The news: Chinese startup DeepSeek disrupted the AI landscape with its open-source R1 model by achieving performance comparable to OpenAI’s latest models with older hardware and presumably at just 3% to 5% of the total cost, per VentureBeat.
DeepSeek’s more-affordable AI staggered Big Tech markets Monday and challenged the notion of the US’ AI leadership.
Owned by a small Chinese hedge fund, DeepSeek shared its AI performance breakthroughs a week after the Trump administration announced Project Stargate—a $500 billion AI infrastructure play addressing the future US data server and energy requirements needed to dominate the AI space.
A meteoric rise: DeepSeek’s AI assistant has already become the top free app on the Apple App Store, surpassing ChatGPT. However, the app was hit with a large-scale cyberattack on Monday, limiting new user sign-ups. The company also released an image-generation model comparable to DALL-E 3.
Nvidia called DeepSeek an “excellent AI advancement” that complies with US technology export controls, per Bloomberg.

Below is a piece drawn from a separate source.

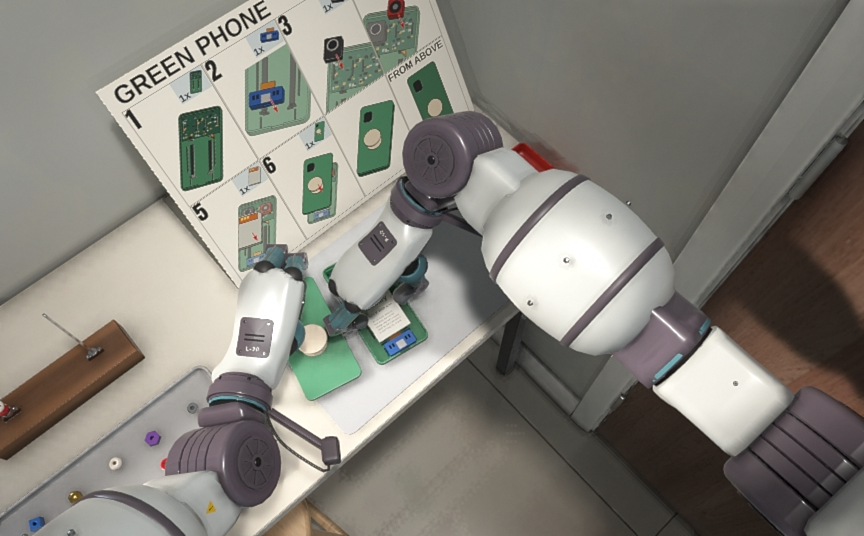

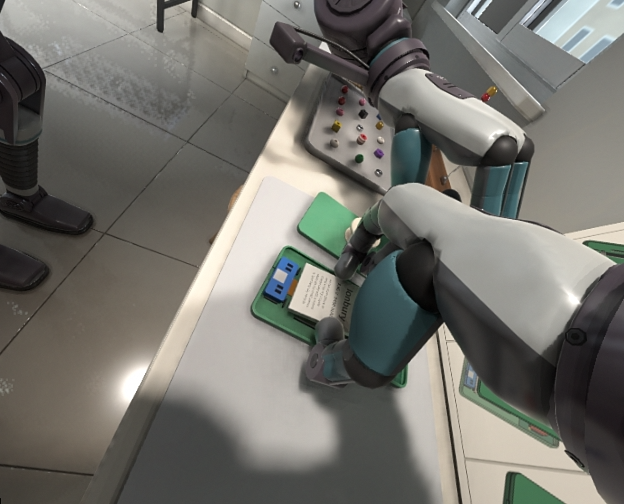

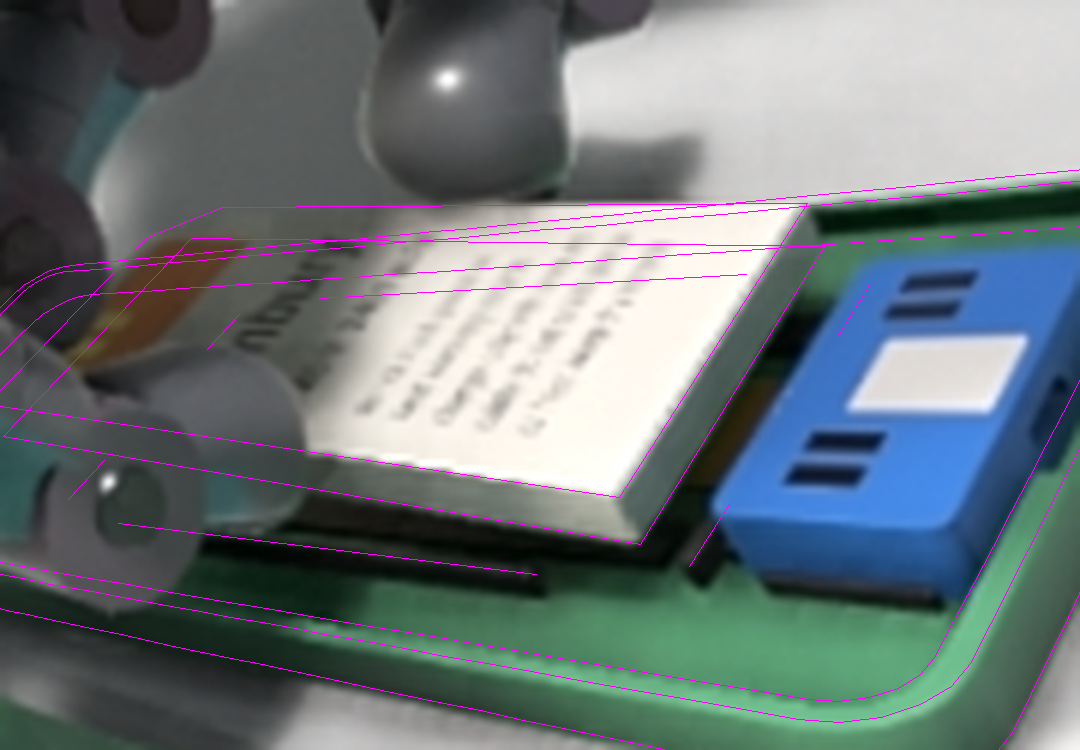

OpenAI's Sam Altman said DeepSeek's R1 was an "impressive model" while promising that his company would "deliver much better models" in the future.
AI’s Sputnik moment: R1 can handle conversations, math, and coding tasks at the same level as competing products.
These claims are sparking doubts about the compute- and energy-intensive methods of leading AI firms at a time when investors are wary of escalating AI investments.
A big win for open-source AI: DeepSeek’s startup-built open-source model defies the idea that cutting-edge AI needs to be developed by large companies investing heavily in data centers and expensive server hardware.
As an open-source project, DeepSeek shares its innovation and methodology, a move that could attract more users and contributors to future builds.
Our take: DeepSeek presents a seismic shift in AI strategy that moves the focus from expensive hardware and data center expansion to efficient open-source AI development.
It remains to be seen whether DeepSeek’s model can scale under heavy user adoption or how AI companies will realign their efforts around affordable AI competition.